Exploring Opioid Overdose Death Rate Trajectories in the United States

Previous CDC analyses show factors contributing to increased opioid overdose deaths (ie death rate trajectories across years; see first section of this notebook). However, exploring the underlying variance of these trajectories, such as within different locations, may lead to more precise targeting of interventions, public health marketing, policy recommendations, and resource allocation.

This notebook shows the power of the HEAL platform to accomplish taking a deep dive into this underlying variance. Specifically, the HEAL platform provides a workspace for easy accessibility to (1) publication data for reproducibility and (2) more fine-grained and/or raw data to explore the underlying variance of published data and findings.

Summary of findings

  1. Prior widely circulated CDC analyses show synthetic opioids drive much of the increase in opioid overdose death rates in recent years (see Hedegaard et al 2020 and CDC presentations) using the CDC Wonder database

  2. However, synthetic opioids have considerable variance when looking at the state level of death rates. That is, distinct groups/clusters of states have high 2019 opioid overdose death rate while others have considerably lower increases in death rates.

  3. Mapping 2019 death rates show the high increasing group of states is quite restricted to the Northeast region of the US.
  4. Future studies may want to hone in on the Northeast to understand social determinants and other factors (ie clinics) of high synthetic opioid death rates at a finer grained level such as the county level. The HEAL platform makes such data, for example clinic locations in the Opioid Environmental Policy Scan repository, to do these analyses easier.

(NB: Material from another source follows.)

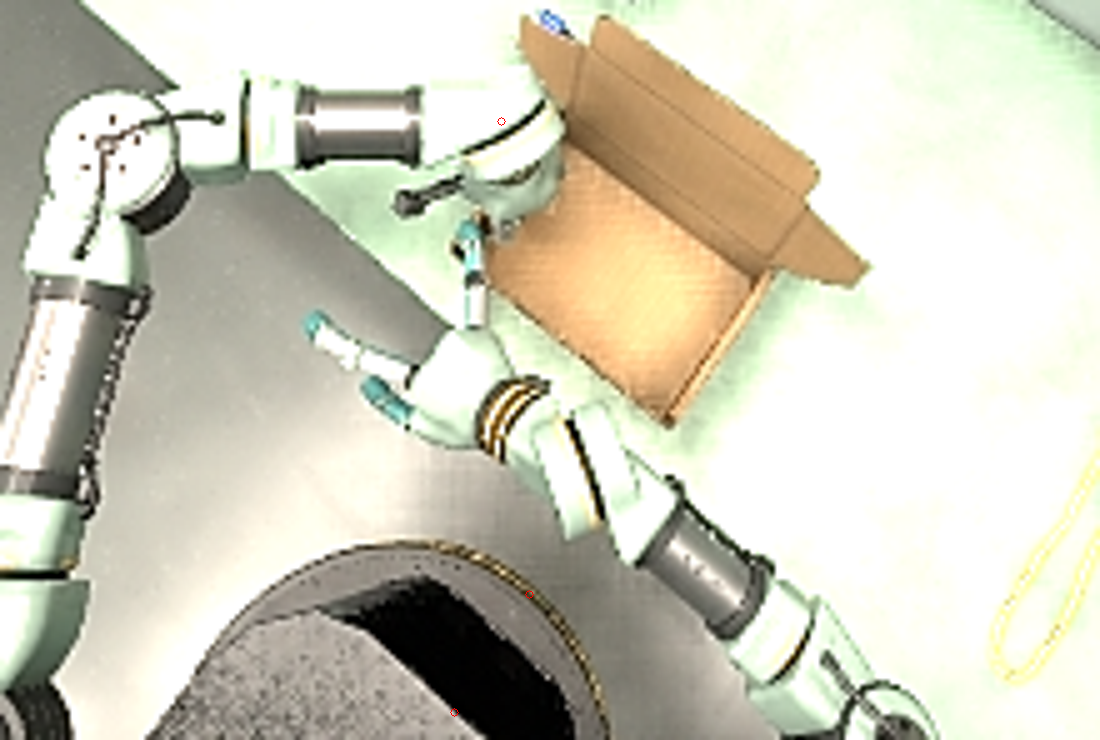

Load in necessary packages and define functions

Pull file objects using the Gen3 SDK

Reproduce visualizations directly from Hedegaard et al., 2020 data brief

Figure 1 : Gender

These data show both (1) the rate of increase (driven by increase in more recent years) and (2) overall baseline deaths are higher for males than females. Note, these are adjusted for age related effects.

Figure 2: Age categories

Clearly, the rate of change in recent years is driven by adults (25-54). Additionally, the young adults (25-34) showed a lower death rate in the early 2000s compared to the other adult groups. However, in more recent years, the 25-34 group has reached the level of middle aged adults.

This disturbing trend could be one avenue for exploratory analyses that data from the HEAL platform could address --- by having a richer set of data.

Figure 3: Opioid Types

Deeper dive into the variance associated with opioid overdose increases directly from CDC Wonder data

By having more granular data readily available on the HEAL platform, you can explore the variance underlying the "cleaned up publication data" (also available on the HEAL platform).

Reproduce opioid type figure from publication using direct CDC Wonder data

Conclusions from adding information about variance (ie 95% confidence intervals) to the opioid type plot:

While there is a large increase in synthetic opioid (in red) use in recent years, there is also differences among individual states.

So, the question is: what are the individual death rate trajectories for individual states? Are there patterns/clusters amongst states that can inform how to target public policy/health interventions?

Clearly, by looking at individual state trajectories, we can see there are is a clear separation of states small and large increases in reported opioid death rates.

With these drastic increases for some states, the rate of change appears to be highly correlated with the most recent reported death rates.

Therefore, in subsequent exploration, I compare death rates in 2019 amongst individual states (note another approach would be to look at model outputs using exponential growth functions in a hiearchical linear model format).

Investigate distribution of 2019 synthetic opioid overdoses across states

As can be seen from state trajectories, the distribution is heavily skewed towards small death rates.

The black line in the figure represents the 50% mark for death rates. This means that the majority of state death rates are under 11 deaths per 100k.It also appears that there may be several clusters of state death rates that will help us "categorize" state groupings.

Now the question is: what are these states? Are they clustered in one region? If so, we could allocate our resources (and future analyses) to understanding how to help these states or uncover underlying causes.

From the list of states ranked from highest to lowest death rates, one can see that they are clustered in the northeast/east coast region (for the most part).

But, this bar chart only does not allow us to quickly visualize the spatial relationship amongst states. For this, we need to plot it out on a USA map...

Mapping 2019 State Death Rates to determine spatial associations/groupings

Note, this uses plotly (interactive tool). Hover over individual states to view the quantitative metrics.

First, lets map the death rates continuously (ie no groupings).

Clearly, from the map, we can see the highest ranked death rates of states are clustered in the north east with one cluster below New york and one above. Note, the northern states of MT,WY,ND do not report opioid deaths.

But to better describe this relationship (and evidence that there may be groupings from our distribution), lets use KMeans Clustering to group.

Using KMeans clustering to group state death rates

Just from looking at the data, we see our exploratory insights now explicit.

That is, the same northeastern states we saw, are now in the same cluster

Next steps

(1) to hone in on at a county level within the states of this region to further understand the geographic make up of this trend available in the HEAL platform.

(2) Predict and/or explain overdoses with social determinants by leveraging other datasets within the HEAL platform.